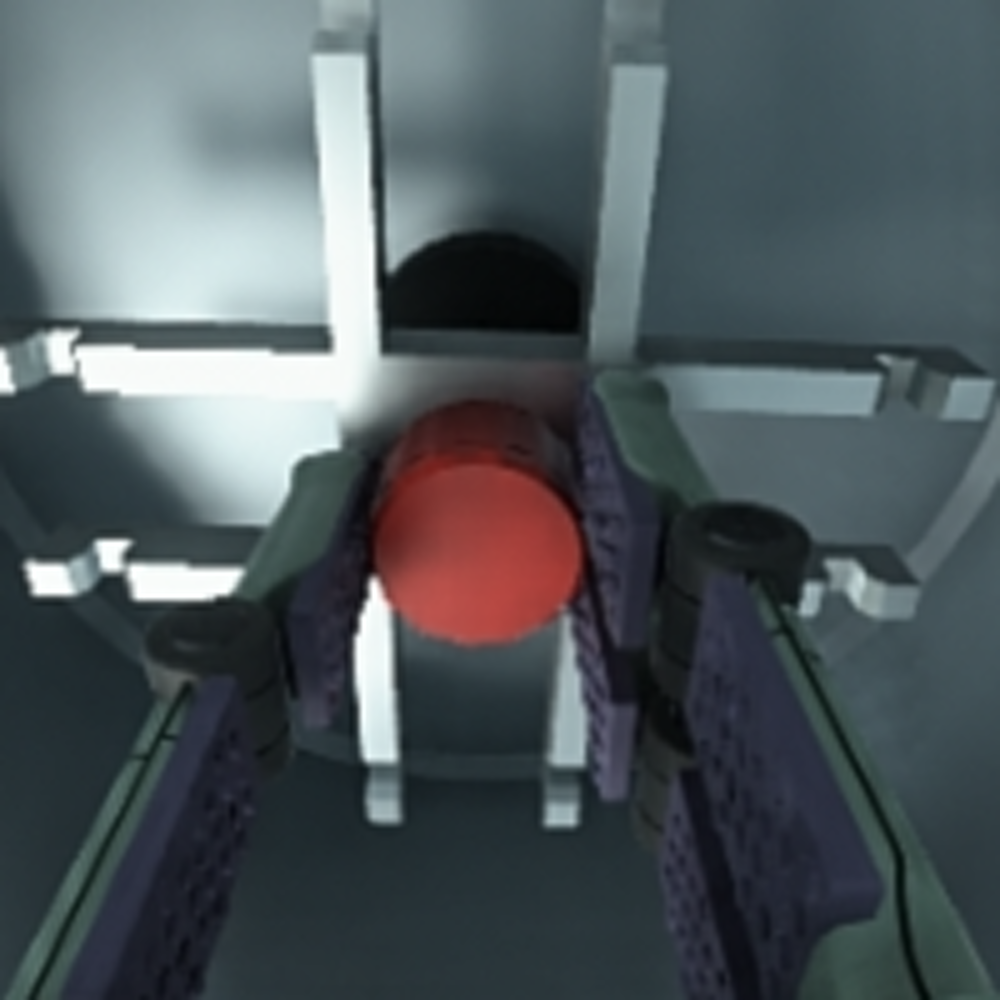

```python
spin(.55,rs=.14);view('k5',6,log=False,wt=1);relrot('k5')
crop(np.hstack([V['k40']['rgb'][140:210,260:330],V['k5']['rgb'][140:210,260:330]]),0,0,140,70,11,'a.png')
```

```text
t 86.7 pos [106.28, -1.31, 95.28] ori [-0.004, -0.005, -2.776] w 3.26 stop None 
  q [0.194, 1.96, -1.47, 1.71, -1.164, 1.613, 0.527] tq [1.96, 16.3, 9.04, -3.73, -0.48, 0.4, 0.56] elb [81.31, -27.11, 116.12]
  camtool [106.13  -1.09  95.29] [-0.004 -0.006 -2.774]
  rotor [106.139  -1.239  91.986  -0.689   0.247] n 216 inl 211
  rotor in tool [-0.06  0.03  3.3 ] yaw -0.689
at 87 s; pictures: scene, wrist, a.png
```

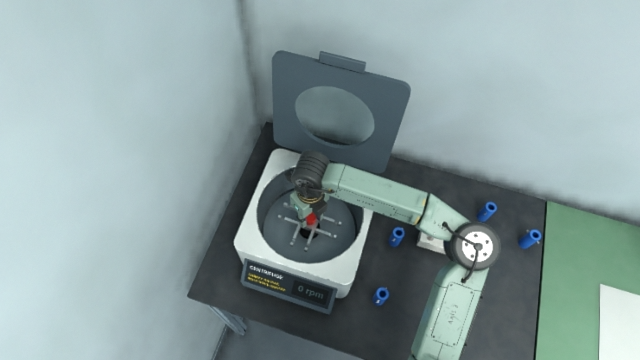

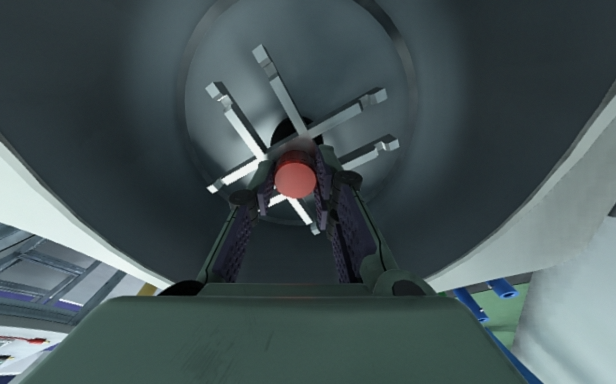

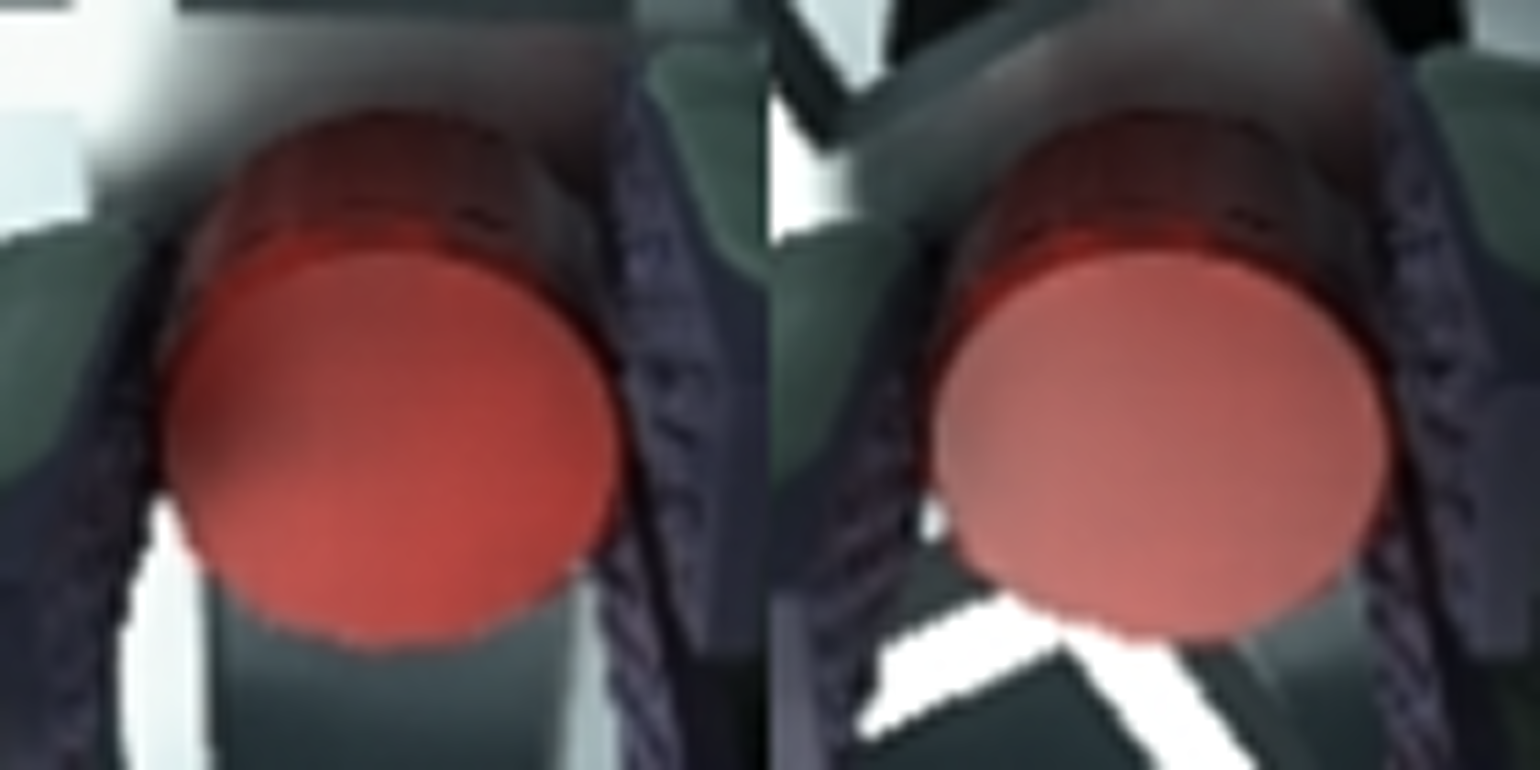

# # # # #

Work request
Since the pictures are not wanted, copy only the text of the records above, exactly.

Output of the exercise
```python
spin(.55,rs=.14);view('k5',6,log=False,wt=1);relrot('k5')
crop(np.hstack([V['k40']['rgb'][140:210,260:330],V['k5']['rgb'][140:210,260:330]]),0,0,140,70,11,'a.png')
```

```text
t 86.7 pos [106.28, -1.31, 95.28] ori [-0.004, -0.005, -2.776] w 3.26 stop None 
  q [0.194, 1.96, -1.47, 1.71, -1.164, 1.613, 0.527] tq [1.96, 16.3, 9.04, -3.73, -0.48, 0.4, 0.56] elb [81.31, -27.11, 116.12]
  camtool [106.13  -1.09  95.29] [-0.004 -0.006 -2.774]
  rotor [106.139  -1.239  91.986  -0.689   0.247] n 216 inl 211
  rotor in tool [-0.06  0.03  3.3 ] yaw -0.689
at 87 s; pictures: scene, wrist, a.png
```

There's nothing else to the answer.